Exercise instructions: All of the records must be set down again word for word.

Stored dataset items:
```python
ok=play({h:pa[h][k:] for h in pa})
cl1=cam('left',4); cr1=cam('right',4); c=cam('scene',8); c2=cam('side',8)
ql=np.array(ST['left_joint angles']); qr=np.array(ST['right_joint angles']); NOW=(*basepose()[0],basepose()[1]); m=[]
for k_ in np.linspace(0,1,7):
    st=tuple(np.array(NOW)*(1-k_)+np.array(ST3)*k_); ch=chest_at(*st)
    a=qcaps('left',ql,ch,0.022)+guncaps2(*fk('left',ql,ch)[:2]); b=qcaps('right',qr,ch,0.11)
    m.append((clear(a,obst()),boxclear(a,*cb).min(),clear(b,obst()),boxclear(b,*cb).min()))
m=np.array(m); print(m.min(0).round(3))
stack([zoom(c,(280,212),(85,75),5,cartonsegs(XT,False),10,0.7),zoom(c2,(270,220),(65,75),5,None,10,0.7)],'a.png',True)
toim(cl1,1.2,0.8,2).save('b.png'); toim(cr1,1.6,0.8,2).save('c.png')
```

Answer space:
```python
ok=play({h:pa[h][k:] for h in pa})
cl1=cam('left',4); cr1=cam('right',4); c=cam('scene',8); c2=cam('side',8)
ql=np.array(ST['left_joint angles']); qr=np.array(ST['right_joint angles']); NOW=(*basepose()[0],basepose()[1]); m=[]
for k_ in np.linspace(0,1,7):
    st=tuple(np.array(NOW)*(1-k_)+np.array(ST3)*k_); ch=chest_at(*st)
    a=qcaps('left',ql,ch,0.022)+guncaps2(*fk('left',ql,ch)[:2]); b=qcaps('right',qr,ch,0.11)
    m.append((clear(a,obst()),boxclear(a,*cb).min(),clear(b,obst()),boxclear(b,*cb).min()))
m=np.array(m); print(m.min(0).round(3))
stack([zoom(c,(280,212),(85,75),5,cartonsegs(XT,False),10,0.7),zoom(c2,(270,220),(65,75),5,None,10,0.7)],'a.png',True)
toim(cl1,1.2,0.8,2).save('b.png'); toim(cr1,1.6,0.8,2).save('c.png')
```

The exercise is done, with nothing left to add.